The sole issue on the appeal was whether the illegal acts should be attributed to the principal, thereby defeating the claim. On this issue, all seven members of the Supreme Court agreed that the wrongdoing of the directors and third parties could not be attributed to the company. However, they differed in their reasons for reaching this decision. Lord Sumption considered that, prima facie, the directors’ wrongdoing would be attributed to the company, but subject to a ‘breach of duty’ exception where the agent was practising a fraud on the company.

Lords Mance, Toulson and Hodge thought it was not a question of prima facie attribution plus an exception, but whether to attribute in the first place. In their view, the answer to the question depended on the context in which it arose. As between a company and a defrauded third party, the company should indeed be treated as the perpetrator of the fraud. However, in the different context of a claim between the company and the directors, the defaulting directors should not be able to rely on their own breach of duty to defeat the claim.

As Lord Neuberger observed, these approaches are effectively the same in their effect.

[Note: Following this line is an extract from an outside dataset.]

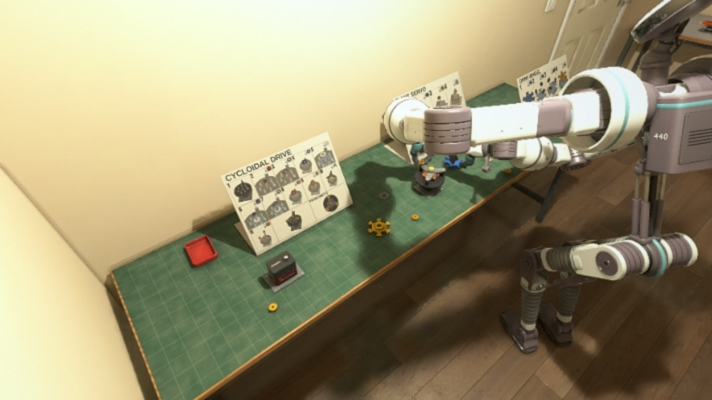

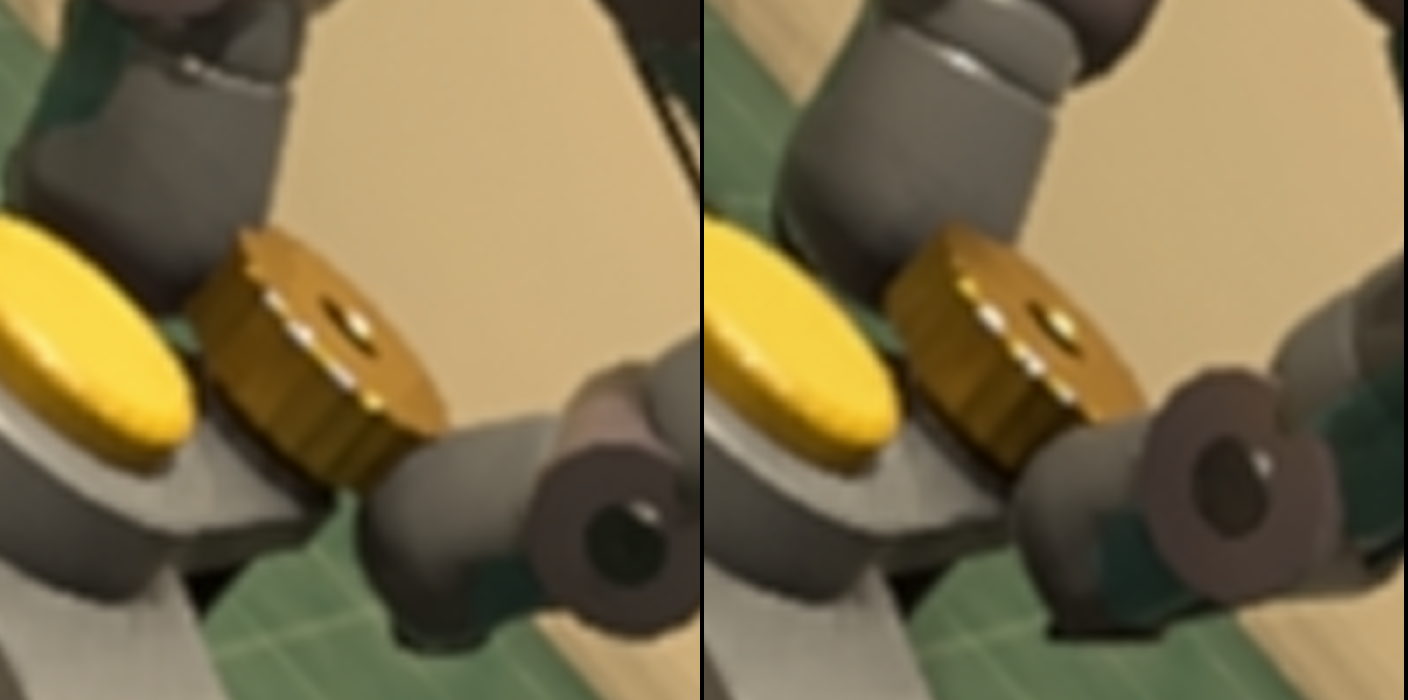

What Bilta does not decide

Bilta does not tell us whether the correct overall approach to the illegality defence is the rule of law/reliance test (Tinsley v Milligan) or a more flexible policy-based approach alluded to by the Supreme Court in Hounga v Allen. Nor does it answer what the correct approach should be where a third party auditor is sued for failing to detect the fraud of the company carried out by its sole shareholder and director, i.e. the facts of Moore Stephens v Stone & Rolls. However, Moore Stephens should now be treated with considerable caution. Lord Neuberger said that the time had come for the decision to be put on one side and marked “not to be looked at again”. That may come as some relief to practitioners who had been left to grapple with a decision in which each of the five Law Lords reached different conclusions on how the illegality defence should be applied.

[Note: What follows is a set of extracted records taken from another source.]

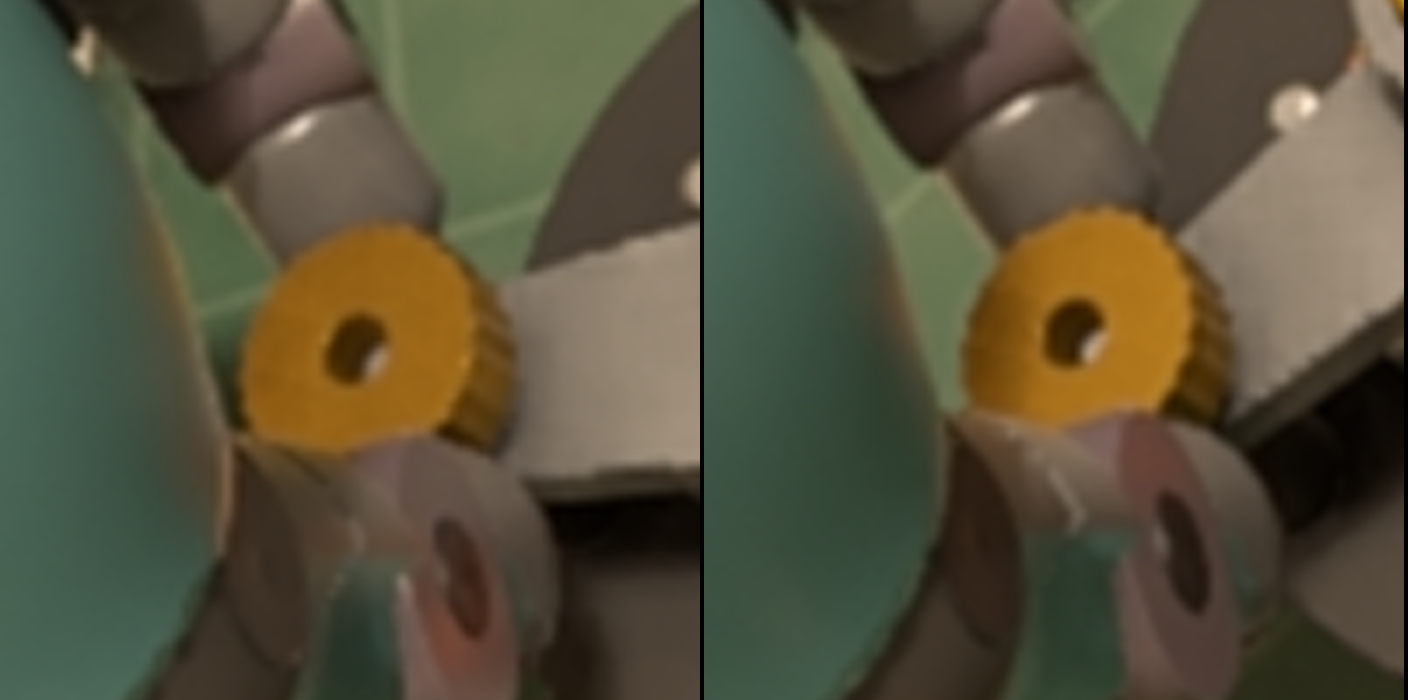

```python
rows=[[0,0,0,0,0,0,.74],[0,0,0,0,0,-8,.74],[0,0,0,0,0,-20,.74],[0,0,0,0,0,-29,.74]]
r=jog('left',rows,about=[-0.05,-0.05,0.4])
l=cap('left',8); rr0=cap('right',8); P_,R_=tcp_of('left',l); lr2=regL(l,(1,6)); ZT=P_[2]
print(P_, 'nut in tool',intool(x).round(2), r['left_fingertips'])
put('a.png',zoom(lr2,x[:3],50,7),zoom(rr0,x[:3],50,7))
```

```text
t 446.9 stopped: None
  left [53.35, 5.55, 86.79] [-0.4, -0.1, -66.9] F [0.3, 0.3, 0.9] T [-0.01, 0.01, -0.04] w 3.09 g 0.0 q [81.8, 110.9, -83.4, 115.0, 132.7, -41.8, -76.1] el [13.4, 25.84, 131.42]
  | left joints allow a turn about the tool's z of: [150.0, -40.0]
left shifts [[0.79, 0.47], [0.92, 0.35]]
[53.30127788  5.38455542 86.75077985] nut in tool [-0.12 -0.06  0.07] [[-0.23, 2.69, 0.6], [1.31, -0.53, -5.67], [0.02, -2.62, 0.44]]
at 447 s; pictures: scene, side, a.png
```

Nor does Bilta decide the correctness of Safeway Foodstores v Twigger. In that case, the illegality defence had succeeded in circumstances where the defendants had procured the company to carry out an infringement of competition law. The Court of Appeal relied on the fact that the statutory scheme that had been infringed had the peculiarity that it was not capable of being committed by the individuals directly responsible. Lords Hodge and Toulson in Bilta appear to have been sceptical as to whether this was a proper basis for the decision. However, the answer will have to await another day.

What next?

It is to be hoped that the Supreme Court will take the opportunity to carry out a root and branch review of the illegality defence sooner rather than later. In the meantime, the courts are continuing to have to grapple, in very different cases, with the nature of the wrongdoing required to engage the defence.

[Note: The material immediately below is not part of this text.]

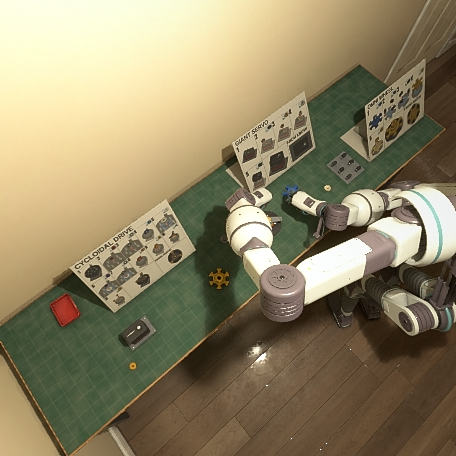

Tesco Stores v Mastercard was another competition case. It was held that it was more than merely arguable that it had to be shown that the claimant had acted negligently or intentionally in carrying out the illegal act before the illegality defence could apply. However, this was merely a strike-out application, and not a final determination.

McCracken v Smith was a personal injury case involving dangerous driving. It was clear that the illegality defence applied, as the claimant was a joint participant in a criminal act. However, the court observed that difficult questions may arise in the future as to the degree of blameworthiness needed for the doctrine to apply. This, and other issues, will need to be clarified by the Supreme Court in due course.